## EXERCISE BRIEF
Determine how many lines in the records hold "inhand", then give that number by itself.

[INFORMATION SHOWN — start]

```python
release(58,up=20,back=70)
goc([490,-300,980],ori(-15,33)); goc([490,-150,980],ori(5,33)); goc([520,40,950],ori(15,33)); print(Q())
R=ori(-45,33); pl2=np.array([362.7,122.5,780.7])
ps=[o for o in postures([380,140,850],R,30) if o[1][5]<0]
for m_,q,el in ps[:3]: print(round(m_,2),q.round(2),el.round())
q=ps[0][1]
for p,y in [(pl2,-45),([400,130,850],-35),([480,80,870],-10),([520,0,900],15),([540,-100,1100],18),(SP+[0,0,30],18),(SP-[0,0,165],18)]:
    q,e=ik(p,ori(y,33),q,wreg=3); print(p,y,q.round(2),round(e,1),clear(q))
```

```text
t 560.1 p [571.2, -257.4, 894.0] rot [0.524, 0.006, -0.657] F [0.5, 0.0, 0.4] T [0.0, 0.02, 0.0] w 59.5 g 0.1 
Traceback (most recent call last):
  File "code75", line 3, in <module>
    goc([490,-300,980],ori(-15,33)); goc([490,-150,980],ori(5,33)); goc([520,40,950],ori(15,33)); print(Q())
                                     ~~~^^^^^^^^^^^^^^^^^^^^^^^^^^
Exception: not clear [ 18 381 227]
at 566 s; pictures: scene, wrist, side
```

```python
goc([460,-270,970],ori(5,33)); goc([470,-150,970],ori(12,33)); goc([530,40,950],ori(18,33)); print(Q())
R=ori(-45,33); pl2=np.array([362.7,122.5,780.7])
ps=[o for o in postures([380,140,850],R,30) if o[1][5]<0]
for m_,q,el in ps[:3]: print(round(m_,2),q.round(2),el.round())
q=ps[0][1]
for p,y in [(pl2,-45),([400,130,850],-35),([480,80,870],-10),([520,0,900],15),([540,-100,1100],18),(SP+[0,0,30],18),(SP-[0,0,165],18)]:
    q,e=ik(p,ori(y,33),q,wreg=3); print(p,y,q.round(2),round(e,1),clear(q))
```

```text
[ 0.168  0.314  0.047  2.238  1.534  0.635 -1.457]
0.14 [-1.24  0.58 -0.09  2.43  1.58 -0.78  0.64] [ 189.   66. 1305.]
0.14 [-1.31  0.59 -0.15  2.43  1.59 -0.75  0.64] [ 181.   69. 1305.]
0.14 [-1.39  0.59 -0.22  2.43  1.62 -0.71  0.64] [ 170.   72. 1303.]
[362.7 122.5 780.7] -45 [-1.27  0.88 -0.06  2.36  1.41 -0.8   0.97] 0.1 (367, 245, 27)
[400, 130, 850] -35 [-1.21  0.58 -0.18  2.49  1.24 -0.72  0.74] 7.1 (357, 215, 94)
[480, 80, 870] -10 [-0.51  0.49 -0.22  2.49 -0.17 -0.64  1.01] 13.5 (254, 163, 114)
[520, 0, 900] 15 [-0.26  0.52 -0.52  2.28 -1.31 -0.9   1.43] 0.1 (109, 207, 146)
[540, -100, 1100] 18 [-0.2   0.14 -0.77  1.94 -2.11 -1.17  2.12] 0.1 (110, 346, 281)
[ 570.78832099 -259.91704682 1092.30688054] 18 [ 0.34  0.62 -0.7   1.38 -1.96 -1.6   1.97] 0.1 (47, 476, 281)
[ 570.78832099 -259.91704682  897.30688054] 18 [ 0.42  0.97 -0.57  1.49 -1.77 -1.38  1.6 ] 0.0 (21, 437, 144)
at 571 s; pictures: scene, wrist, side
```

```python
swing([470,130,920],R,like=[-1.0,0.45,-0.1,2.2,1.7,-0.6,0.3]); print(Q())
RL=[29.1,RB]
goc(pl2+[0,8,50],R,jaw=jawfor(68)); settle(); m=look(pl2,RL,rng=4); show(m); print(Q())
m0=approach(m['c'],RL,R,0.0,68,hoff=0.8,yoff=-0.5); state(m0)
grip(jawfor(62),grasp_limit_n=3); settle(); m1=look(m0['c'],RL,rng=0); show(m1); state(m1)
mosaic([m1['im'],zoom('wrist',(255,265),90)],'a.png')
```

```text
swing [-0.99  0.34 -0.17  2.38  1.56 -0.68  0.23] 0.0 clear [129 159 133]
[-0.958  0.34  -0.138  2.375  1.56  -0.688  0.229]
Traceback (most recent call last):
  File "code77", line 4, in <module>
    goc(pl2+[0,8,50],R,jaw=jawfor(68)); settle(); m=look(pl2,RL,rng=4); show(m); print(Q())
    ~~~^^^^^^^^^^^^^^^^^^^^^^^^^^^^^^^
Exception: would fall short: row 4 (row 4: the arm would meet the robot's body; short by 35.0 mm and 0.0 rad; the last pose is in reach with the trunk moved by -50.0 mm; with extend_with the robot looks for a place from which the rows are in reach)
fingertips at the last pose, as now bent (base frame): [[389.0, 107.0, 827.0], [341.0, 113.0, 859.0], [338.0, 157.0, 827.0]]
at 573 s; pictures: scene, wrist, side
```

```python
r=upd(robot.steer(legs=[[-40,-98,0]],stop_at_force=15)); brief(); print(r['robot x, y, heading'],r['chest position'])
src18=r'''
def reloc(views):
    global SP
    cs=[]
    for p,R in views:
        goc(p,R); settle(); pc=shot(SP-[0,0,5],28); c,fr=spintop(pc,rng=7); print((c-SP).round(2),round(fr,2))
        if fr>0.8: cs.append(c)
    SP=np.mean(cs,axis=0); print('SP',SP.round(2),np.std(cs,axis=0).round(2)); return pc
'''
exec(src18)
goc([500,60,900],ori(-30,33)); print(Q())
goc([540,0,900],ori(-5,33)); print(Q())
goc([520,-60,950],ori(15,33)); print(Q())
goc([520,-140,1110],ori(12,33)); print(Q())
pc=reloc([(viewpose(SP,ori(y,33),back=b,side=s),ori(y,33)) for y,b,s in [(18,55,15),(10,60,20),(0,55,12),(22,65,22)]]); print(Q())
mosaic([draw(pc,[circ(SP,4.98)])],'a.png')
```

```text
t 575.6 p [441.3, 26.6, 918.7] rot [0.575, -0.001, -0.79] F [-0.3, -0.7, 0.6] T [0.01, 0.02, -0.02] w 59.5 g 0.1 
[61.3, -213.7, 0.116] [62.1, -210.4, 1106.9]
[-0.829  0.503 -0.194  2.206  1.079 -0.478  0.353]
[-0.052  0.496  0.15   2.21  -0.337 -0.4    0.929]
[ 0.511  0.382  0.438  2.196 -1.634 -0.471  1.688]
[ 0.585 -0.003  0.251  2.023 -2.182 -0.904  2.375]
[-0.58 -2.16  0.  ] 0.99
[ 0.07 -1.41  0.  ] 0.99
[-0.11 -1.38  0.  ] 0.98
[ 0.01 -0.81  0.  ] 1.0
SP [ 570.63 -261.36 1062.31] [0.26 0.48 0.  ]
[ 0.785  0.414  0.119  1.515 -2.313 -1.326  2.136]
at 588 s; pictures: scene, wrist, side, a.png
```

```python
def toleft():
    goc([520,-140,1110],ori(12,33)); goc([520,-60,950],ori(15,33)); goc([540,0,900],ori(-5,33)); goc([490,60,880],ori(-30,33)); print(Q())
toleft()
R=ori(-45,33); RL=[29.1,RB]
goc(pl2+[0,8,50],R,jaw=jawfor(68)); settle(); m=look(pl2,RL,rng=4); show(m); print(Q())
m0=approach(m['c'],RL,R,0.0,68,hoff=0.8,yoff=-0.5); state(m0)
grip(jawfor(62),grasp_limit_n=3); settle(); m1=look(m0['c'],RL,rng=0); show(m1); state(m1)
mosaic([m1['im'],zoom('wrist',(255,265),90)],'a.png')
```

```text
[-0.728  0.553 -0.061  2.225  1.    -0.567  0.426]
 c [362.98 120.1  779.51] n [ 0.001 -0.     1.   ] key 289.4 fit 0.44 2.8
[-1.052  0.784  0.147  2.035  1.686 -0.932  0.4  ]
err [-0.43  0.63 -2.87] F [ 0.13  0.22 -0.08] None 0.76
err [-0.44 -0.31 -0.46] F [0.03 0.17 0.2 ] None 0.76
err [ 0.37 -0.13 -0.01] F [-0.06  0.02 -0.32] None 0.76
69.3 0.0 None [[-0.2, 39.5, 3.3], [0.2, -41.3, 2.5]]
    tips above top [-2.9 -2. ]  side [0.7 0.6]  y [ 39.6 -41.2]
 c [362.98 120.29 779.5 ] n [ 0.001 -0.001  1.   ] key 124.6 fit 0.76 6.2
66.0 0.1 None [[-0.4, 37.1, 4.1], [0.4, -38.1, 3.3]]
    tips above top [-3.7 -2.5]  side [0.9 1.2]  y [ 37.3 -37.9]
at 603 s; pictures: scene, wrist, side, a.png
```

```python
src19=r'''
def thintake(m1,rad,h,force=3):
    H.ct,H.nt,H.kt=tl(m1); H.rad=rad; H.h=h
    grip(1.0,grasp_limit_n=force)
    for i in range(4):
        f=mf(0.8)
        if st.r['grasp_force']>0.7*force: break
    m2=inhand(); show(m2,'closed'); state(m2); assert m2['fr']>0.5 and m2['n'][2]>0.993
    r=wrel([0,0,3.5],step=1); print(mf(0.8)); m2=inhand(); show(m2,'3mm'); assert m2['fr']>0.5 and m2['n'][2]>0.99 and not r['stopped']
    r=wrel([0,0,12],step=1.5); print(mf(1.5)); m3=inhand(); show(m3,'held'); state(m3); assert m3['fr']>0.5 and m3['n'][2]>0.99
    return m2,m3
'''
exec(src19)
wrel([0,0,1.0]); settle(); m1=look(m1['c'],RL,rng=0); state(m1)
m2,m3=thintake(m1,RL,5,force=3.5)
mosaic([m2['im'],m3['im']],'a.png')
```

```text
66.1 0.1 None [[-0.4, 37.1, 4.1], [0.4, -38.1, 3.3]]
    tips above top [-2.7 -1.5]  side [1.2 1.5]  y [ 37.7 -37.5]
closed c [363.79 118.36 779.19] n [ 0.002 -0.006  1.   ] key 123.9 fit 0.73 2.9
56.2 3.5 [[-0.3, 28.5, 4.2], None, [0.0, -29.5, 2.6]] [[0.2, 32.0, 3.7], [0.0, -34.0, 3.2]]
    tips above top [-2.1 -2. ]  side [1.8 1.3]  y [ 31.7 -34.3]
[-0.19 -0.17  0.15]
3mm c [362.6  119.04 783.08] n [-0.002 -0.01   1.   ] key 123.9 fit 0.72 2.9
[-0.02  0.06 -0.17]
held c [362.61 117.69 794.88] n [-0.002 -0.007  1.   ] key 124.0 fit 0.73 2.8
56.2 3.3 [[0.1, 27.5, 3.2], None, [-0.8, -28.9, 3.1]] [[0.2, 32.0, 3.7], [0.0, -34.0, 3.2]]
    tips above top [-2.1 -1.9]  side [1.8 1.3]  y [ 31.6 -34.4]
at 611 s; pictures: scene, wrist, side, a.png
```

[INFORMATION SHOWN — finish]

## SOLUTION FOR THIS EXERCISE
3